Except … as it happens, there is indeed a lesser-known skein of theonymic conceptry for Lord Shiva as the One Eyed. 

In Sanskrit – Ekadrish (एकदृश्) or Ekadrishti (एकदृष्टि), Ekanetra (एकनेत्र), and Ekaksha (एकाक्ष) all spring to mind. Three One Eyes, indeed!

These are all Shaivite theonyms – and, likely entirely uncoincidentally, with the exception of Ekanetra, these can all also refer to a Crow (that famed, ‘sharp-eyed’ Bird of the Sky Father in both Vedic and Eddic terms)

Canonically, we should usually expect that the ‘One Eye’ in question refers to His (Blazing) Third Eye.

The sense being connoted, particularly via Ekadrishti, is that of an incredibly intensive, fixed and high-potency focused stare. 
It is again uncoincidental that the ‘drishti’ (दृष्टि) is from the same PIE root (*derḱ-) which gives us Ancient Greek δρᾰ́κων (‘Drakon’) – and thence our modern ‘Dragon’. 

It should also connote, in terms of ‘Drish’ (दृश्), the sense of a ‘Seer’ – One Who Sees Things More Deeply, penetrating with that Gaze unto the heart of matters; and possessed of great Wisdom as a result. Or, perhaps, being able to see further and more perspicaciously than others precisely because He is possessed of such great wisdom so as to know how to Look more properly in earnest. 

‘Netra’ (नेत्र), meanwhile, in addition to its customary saliency viz. the Third Eye in the Forehead – has a similarly interesting PIE root to it: *neyH-, which should appear contingent upon context to either mean ‘to lead’, or ‘to be angry’.
In Sanskrit, the aforementioned Netra can mean, in addition to Eye, or an element that ‘leads’, provides ‘guidance’.

In Proto-Germanic, meanwhile, the other sense comes to the fore – *nīþą, referring to ‘hatred’, which also then produces the suite of ‘Nithing’ conceptry in later Germanic / Nordic languages … for one who is subjected to such hatred; and Old English nīþ which also entails the violence via which this trenchant animosity might be given potentially lethal tangible effect. 

We should consider a term for ‘Wrath’ to be eminently appropriate for its resonancy with the Blazing Third Eye of Rudra.

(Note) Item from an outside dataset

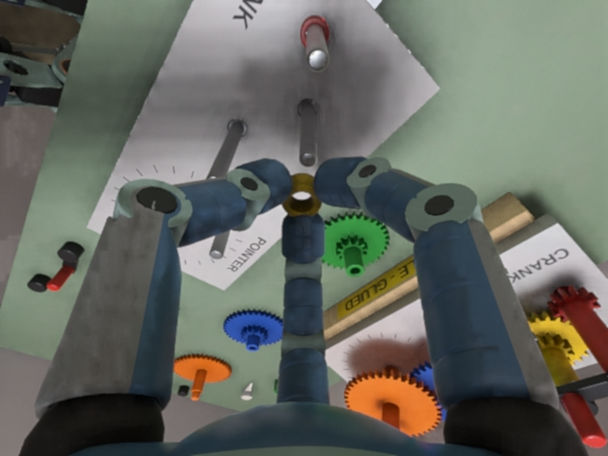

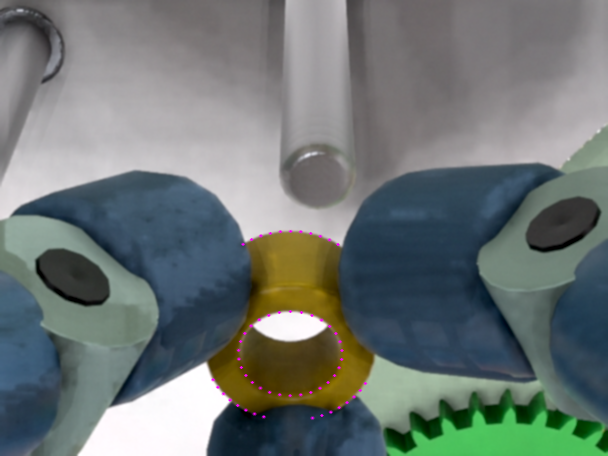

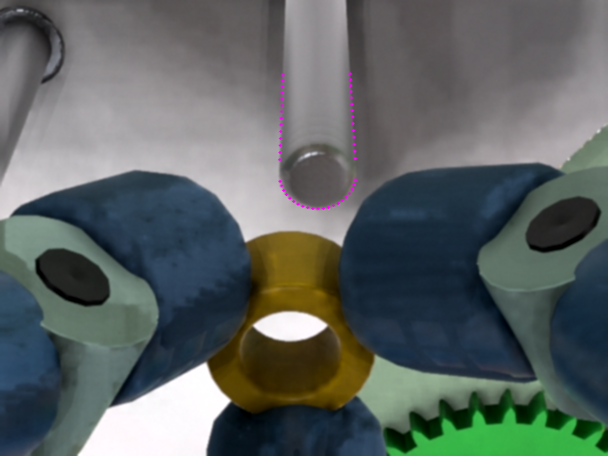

We should also consider the potent ‘synthesis’ betwixt the two positions – the ‘Wrath’ directed in the enforcement of Law, Propriety and Righteousness (i.e. against the would-be violators of same – the aforementioned nīðings); the ‘Leadership’, the ‘Guidance’ via which one is kept from falling into such baleful and egregious life-undermining error. 

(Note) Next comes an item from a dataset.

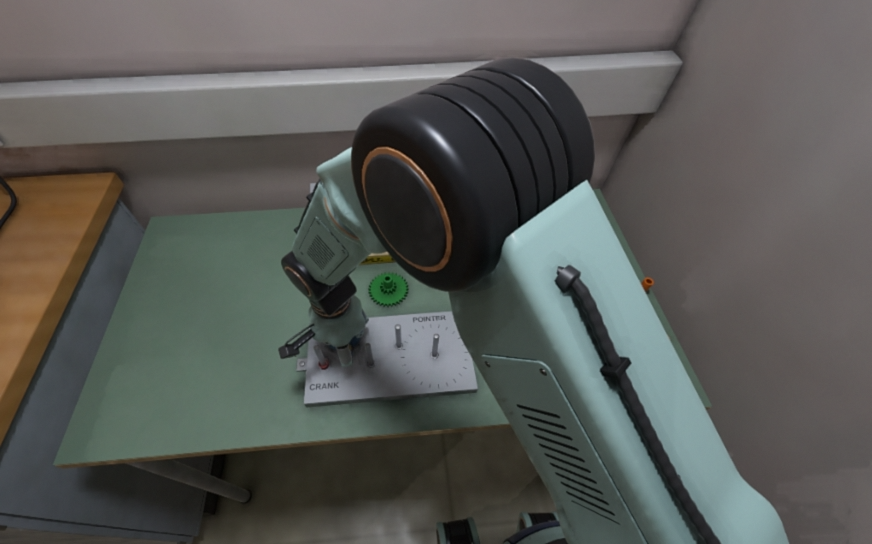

Yet in this particular rendering, HC (who produced this spontaneously one day, to my considerable surprise and tantamount enthusiasm) has instead chosen to go with a perhaps more European-familiar facing.

For this we may, perhaps, turn to the ‘Akshi’ (अक्षि) of ‘Ekaksha’. This comes to us from the familiar PIE *h₃ókʷs / *h₃ókʷ- – whence Ancient Greek ὄψ (‘Ops’ – ‘Eye’ or ‘Face’, not to be confused with the other ὄψ … that is, in fact, ‘Voice’ or ‘Word’ – although ‘Speaking’, as we have long observed, can be a sensory perception, a way of extending the senses out into the world … and ‘Speech’ and ‘Illumination’ are strongly correlated in Indo-European mytholinguistic conceptual syllabry), Latin ‘Oculus’, and our modern English ‘Eye’ (via Old English ēage and Proto-Germanic *augô … which, despite what one might think, are not linguistically coterminous with those similarly far-seeing terms for ‘Eagle’ nor ‘Augury’). The ultime PIE root, of course, being *h₃ekʷ- – pertaining more broadly to not only the ‘eye’ but also to the faculty of ‘seeing’. 

There’s an impressive glow in the midst of the Tripundra, of course, but the true ‘Báleygr’ of the image is the One (open) Eye on His right side of face.  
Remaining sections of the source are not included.